Kurt Wallander recordó la carnicería.

– Después de lo que hicieron en Lenarp, hay que considerarlos peligrosos -dijo.

– Si fueron ellos -señaló Björk-. Todavía no lo sabemos.

– Es verdad -reconoció Kurt Wallander-. Pero de igual manera…

– Ahora vamos a por todas -dijo Björk-. Kurt se encarga y delega según su propio criterio. Todo lo que no se tenga que hacer inmediatamente se deja aparte. Llamaré a la fiscal, así se pondrá contenta de que ocurra algo.

Pero nada ocurrió.

A pesar de los masivos despliegues policiales y de lo pequeña que es la ciudad, los dos hombres habían desaparecido. El martes y el miércoles transcurrieron sin resultado alguno. Los dos jefes de policía de la provincia dieron el visto bueno para reforzar la dotación policial en ambas regiones. Copiaron y distribuyeron la película de vídeo. Kurt Wallander dudó hasta el último momento en dar las fotos a la prensa o no. Temía que los hombres se hiciesen más invisibles si se los buscaba abiertamente. Pidió consejo a Rydberg, que no estaba de acuerdo con él.

– A los zorros hay que sacarlos de la madriguera -sentenció-. Espera un par de días. Pero luego suelta las fotos. Estuvo contemplando un largo rato las copias que le llevó Wallander.

– No existe lo que llamamos la cara del asesino -dijo-. Uno se imagina algo, un perfil, el tipo de pelo, la posición de los dientes.

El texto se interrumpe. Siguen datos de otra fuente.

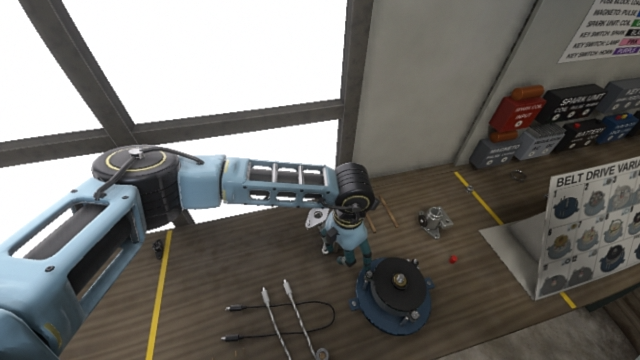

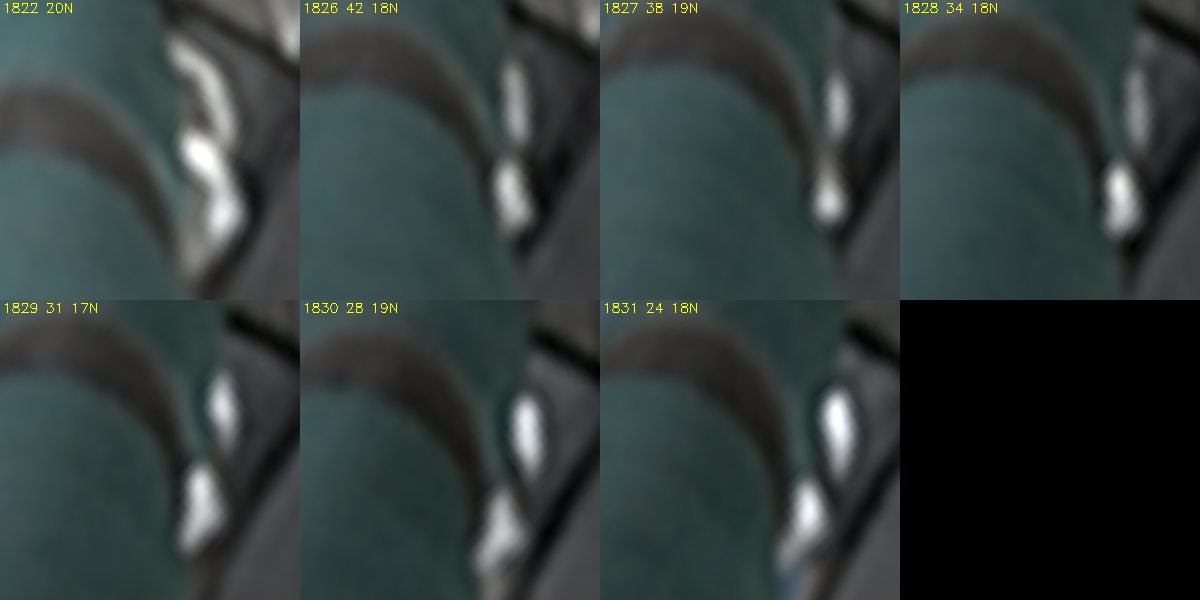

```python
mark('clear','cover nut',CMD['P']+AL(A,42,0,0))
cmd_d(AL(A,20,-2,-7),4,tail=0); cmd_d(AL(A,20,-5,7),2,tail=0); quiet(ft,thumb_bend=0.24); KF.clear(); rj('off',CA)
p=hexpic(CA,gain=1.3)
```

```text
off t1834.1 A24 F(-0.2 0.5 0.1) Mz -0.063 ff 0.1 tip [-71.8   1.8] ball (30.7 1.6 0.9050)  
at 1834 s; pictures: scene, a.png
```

Pero nunca encaja.

El viento soplaba sin cesar en Escania aquel martes 24 de julio. Nubes rotas se perseguían sobre el cielo y las ráfagas de viento tenían la fuerza de una tormenta. Al amanecer, Kurt Wallander permaneció largo rato en la cama escuchando el viento antes de levantarse. Cuando se pesó en el cuarto de baño, vio que había perdido otro kilo. Eso le dio tanto ánimo que cuando aparcó en su sitio de la comisaría no notó el malestar que últimamente le había agobiado.